Financial market reaction to the Russia–Georgia war
In the Financial market reaction to 2008 South Ossetia war, AFP reported that unidentified analysts believed that Russian stock exchange declines in August and September 2008, were attributed to "a mix of falling energy prices, global market turmoil and political issues including worries over the war with Georgia." Just on August 8, the day the war started, six billion dollars left Russia.
Harvard B-School professor Noel Maurer sharply disagrees with the view that 2008 South Ossetia war had a substantial negative impact on Russian financial markets: "Russian indices were in decline well before the war started. If anything has happened since, it is that the decline has slowed. This is not consistent with the hypothesis that the markets are punishing Russia for the war."
The Georgian financial markets also suffered negative consequences as Fitch Ratings lowered Georgia's sovereign debt ratings from BB- to B+, commenting that there are increased risks to Georgian sovereign creditworthiness. Standard and Poor's also lowered Georgia's sovereign credit rating.

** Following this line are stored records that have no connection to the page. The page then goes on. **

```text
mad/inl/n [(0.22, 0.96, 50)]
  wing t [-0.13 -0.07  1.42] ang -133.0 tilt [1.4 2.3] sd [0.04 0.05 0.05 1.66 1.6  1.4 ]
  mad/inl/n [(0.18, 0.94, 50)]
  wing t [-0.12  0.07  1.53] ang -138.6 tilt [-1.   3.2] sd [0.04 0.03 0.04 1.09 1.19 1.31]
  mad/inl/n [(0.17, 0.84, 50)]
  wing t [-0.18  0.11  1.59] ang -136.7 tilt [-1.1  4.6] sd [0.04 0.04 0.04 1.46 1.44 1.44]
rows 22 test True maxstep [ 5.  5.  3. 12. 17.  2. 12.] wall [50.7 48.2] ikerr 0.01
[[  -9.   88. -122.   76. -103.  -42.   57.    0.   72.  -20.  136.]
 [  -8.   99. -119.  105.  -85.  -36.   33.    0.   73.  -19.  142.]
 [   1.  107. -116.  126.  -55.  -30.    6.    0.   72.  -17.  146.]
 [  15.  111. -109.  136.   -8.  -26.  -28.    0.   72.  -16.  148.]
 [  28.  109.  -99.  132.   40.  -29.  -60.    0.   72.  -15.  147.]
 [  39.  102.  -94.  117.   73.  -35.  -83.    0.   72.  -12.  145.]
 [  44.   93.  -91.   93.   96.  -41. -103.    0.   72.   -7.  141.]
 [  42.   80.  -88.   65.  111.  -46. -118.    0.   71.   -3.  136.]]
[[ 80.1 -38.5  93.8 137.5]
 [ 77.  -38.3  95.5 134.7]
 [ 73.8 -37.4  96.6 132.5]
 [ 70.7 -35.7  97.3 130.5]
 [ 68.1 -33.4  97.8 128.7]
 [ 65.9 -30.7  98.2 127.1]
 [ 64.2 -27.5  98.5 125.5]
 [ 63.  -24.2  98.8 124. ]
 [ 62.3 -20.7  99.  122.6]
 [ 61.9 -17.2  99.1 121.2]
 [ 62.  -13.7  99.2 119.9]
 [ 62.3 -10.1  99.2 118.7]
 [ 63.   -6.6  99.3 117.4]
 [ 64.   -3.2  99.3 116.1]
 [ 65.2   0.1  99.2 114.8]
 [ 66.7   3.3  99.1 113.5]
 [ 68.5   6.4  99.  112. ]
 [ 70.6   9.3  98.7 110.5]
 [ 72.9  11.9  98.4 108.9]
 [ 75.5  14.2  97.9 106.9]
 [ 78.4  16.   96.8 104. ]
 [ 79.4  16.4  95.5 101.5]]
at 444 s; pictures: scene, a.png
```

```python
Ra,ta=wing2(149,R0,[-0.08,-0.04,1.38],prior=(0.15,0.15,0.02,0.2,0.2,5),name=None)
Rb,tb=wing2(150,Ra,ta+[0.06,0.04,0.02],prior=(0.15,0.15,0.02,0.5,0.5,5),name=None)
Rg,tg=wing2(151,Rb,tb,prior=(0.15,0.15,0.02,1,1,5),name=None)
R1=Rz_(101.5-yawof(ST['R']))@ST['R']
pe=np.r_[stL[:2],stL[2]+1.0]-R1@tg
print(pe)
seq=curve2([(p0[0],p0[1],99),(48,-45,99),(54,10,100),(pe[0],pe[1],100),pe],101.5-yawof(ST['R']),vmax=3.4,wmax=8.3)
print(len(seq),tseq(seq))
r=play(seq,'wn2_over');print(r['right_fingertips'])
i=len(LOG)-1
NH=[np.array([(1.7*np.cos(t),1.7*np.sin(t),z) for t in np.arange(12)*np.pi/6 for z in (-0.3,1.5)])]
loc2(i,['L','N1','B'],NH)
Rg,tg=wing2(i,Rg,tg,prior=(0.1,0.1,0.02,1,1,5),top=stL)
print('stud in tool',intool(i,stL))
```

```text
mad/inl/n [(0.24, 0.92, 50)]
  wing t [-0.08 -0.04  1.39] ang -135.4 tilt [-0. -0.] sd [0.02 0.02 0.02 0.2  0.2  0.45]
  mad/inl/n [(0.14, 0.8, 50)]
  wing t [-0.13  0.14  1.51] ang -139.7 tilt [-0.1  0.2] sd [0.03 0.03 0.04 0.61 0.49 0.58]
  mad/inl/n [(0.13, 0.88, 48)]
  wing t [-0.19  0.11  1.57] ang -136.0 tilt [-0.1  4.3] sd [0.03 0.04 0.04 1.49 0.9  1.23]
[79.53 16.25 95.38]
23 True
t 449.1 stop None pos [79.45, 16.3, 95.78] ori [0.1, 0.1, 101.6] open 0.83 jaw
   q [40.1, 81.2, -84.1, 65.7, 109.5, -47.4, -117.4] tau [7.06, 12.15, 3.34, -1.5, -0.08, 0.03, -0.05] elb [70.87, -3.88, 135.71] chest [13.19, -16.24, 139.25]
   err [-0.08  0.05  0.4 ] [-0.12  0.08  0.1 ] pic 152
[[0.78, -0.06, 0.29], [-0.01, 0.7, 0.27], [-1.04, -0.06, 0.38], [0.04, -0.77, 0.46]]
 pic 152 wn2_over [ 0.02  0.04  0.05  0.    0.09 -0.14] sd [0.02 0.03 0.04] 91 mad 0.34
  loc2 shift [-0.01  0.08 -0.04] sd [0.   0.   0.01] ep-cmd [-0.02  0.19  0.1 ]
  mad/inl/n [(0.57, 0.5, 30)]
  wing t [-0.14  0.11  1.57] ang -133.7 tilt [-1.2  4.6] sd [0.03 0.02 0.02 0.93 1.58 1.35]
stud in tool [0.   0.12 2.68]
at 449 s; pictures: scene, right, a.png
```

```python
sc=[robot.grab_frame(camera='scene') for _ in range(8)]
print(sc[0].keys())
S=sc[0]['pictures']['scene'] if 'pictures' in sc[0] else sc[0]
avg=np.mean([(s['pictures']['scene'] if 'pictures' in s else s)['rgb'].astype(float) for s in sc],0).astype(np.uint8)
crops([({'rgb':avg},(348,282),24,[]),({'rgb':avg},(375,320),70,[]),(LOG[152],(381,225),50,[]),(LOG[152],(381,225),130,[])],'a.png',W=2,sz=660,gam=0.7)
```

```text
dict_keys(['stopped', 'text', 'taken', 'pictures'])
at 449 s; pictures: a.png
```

While Georgia has no significant oil or gas reserves on its own, it is an important transit route that supplies the West, and journalists expressed fear that the war may damage the Baku–Tbilisi–Ceyhan pipeline (BTC pipeline), 30% of which is owned by BP. The BTC pipeline was shut down before the conflict because of the blast in Turkey on August 6, 2008, that was threatened and then claimed by the PKK and the war created further problems for the operating company Botas International Ltd. Georgia claims Russia is targeting the pipeline. On August 8, 2008, Russian air forces devastated the port of Poti, which the Georgian government calls "a key port for the transportation of energy sources," close to the Baku-Supsa pipeline and the Supsa oil terminal. On August 12, 2008, BP, an operator of the main pipelines through Georgia, closed the BTC pipeline, the Baku-Supsa Pipeline and the South Caucasus Pipeline for the safety reasons. Gas supplies through the South Caucasus Pipeline were resumed on August 14, 2008.